Following the establishment of the infusion channels, immediate and rapid fluid resuscitation should be administered. For severe shock, 1-2 liters of isotonic balanced salt solution should be rapidly infused, followed preferably by cross-matched blood. To save lives, type-specific or O-type red blood cells can be transfused. Especially after the application of balanced salt solution, if the resuscitation requirements are still not met during volume restoration, red blood cells should be transfused to achieve a hemoglobin level above 10g/dl. However, in cases of continuous bleeding, the above method of fluid and blood transfusion is inappropriate because vigorous fluid resuscitation can dislodge clots, increase blood loss, and reduce survival rates. Therefore, the use of hypertonic salt solution for rapid volume expansion, particularly in pre-hospital emergency care, remains controversial.
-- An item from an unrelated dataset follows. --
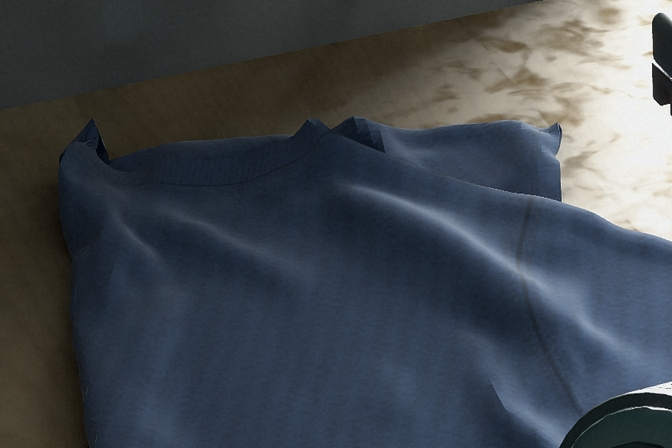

In the absence of monitoring through central venous catheterization or pulmonary artery catheterization, treatment should be guided by the following clinical indicators: urine output should reach 0.5-1.0 ml/(kg.h), normal heart rate, normal blood pressure, good capillary refill, and normal consciousness.
It is worth noting that after resuscitation for massive blood loss, in addition to blood transfusion to compensate for blood loss, a certain amount of crystalloid and colloid solutions should also be supplemented to meet the needs of fluid separation. Failure to understand this need and merely adopting fluid restriction and diuretic management will exacerbate shock, lead to metabolic acidosis, induce multiple organ dysfunction, and even cause death. Approximately one day later, the body fluid shifts from the separation phase to the diuretic phase, and by increasing diuresis to mobilize excess fluid accumulated outside the blood vessels, the fluid compartments gradually return to the pre-injury normal levels.
1. Actively prevent and treat infections.
2. Properly handle on-site trauma treatment, such as timely hemostasis, analgesia, and warmth preservation.
3. Patients with loss of blood or excessive fluid loss (such as vomiting, diarrhea, hemoptysis, gastrointestinal bleeding, profuse sweating, etc.) should be promptly and appropriately rehydrated or transfused.